Конечно, можно было подивиться, каким ветром занесло стихи французского партизана к нам, на волховские болота. Но ведь сражались же в русском небе летчики эскадрильи «Нормандия»!

Короче говоря, никто из нас не задумывался над тем, как попали стихи Анри Лякоста к Гитовичу. Нас больше интересовало, что пишет француз. В один из вечеров Гитович прочел переводы.

Стихи были необычные, будто бы из другого мира, знакомого нам разве что по романам да картинам, висевшим до войны в Эрмитаже.

Да, мы горожане. Мы сдохнем под грохот трамвая,
Но мы еще живы. Налей, старикашка, полней!
Мы пьем и смеемся, недобрые тайны скрывая, —
У каждого — тайна, и надо не думать о ней.
Есть время. Пустеют ночные кино и театры.
Спят воры и нищие. Спят в сумасшедших домах.
И только в квартирах, где сходят с ума психиатры,
Горит еще свет — потому что им страшно впотьмах.
Уж эти-то знают про многие тайны на свете,
Когда до того беззащитен и слаб человек,
Что рушится все — и мужчины рыдают, как дети.
Не бойся, такими ты их не увидишь вовек.
Они — горожане. И если бывает им больно —
Ты днем не заметишь. Попробуй, взгляни, осмотрись:
Ведь это же дети, болельщики матчей футбольных,
Любители гонок, поклонники киноактрис.
Такие мы все — от салона и до живопырки.
Ты с нами, дружок, мы в обиду тебя не дадим.
Бордели и тюрьмы, пивные, и церкви, и цирки —
Все создали мы, чтобы ты не остался один.
Ты с нами — так пей, чтоб наутро башка загудела.
Париж — как планета, летит по орбите вперед.
Когда мы одни — это наше семейное дело.
Других не касается. С нами оно и умрет.

Гитович читал, а я видел не заметенные снегом улицы Ленинграда, не дома, из черных окон которых сталактитами свешивались огромные сосульки, а Париж, такой, каким он изображен на картинах Писсарро и Марке. В строчках жили и бесшабашная удаль, и рисовка, и тревожные предчувствия человека, сбившегося с пути, готового, «в грозе и ливне утопая», схватиться за соломинку, да нет ее, этой соломинки.
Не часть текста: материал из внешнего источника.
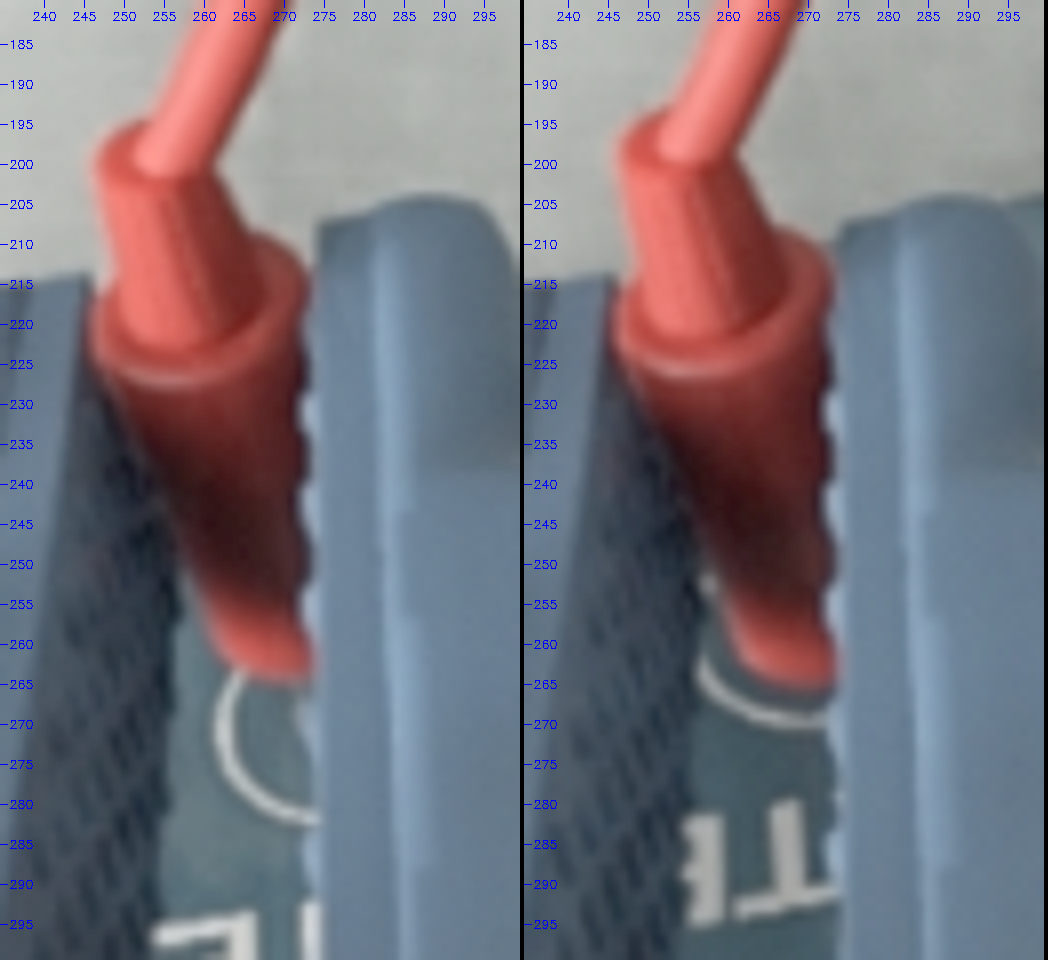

После того как Лякост вступил в Сопротивление, в стихах обозначился резкий перелом. В них появились строки, созвучные нашему солдатскому настроению:

Но уж плывут, качаясь, корабли,
Плывут на север, к Славе и Надежде.
Что бой? Что смерть? Хоть на куски нас режьте,
Но мы дойдем — в крови, в грязи, в пыли.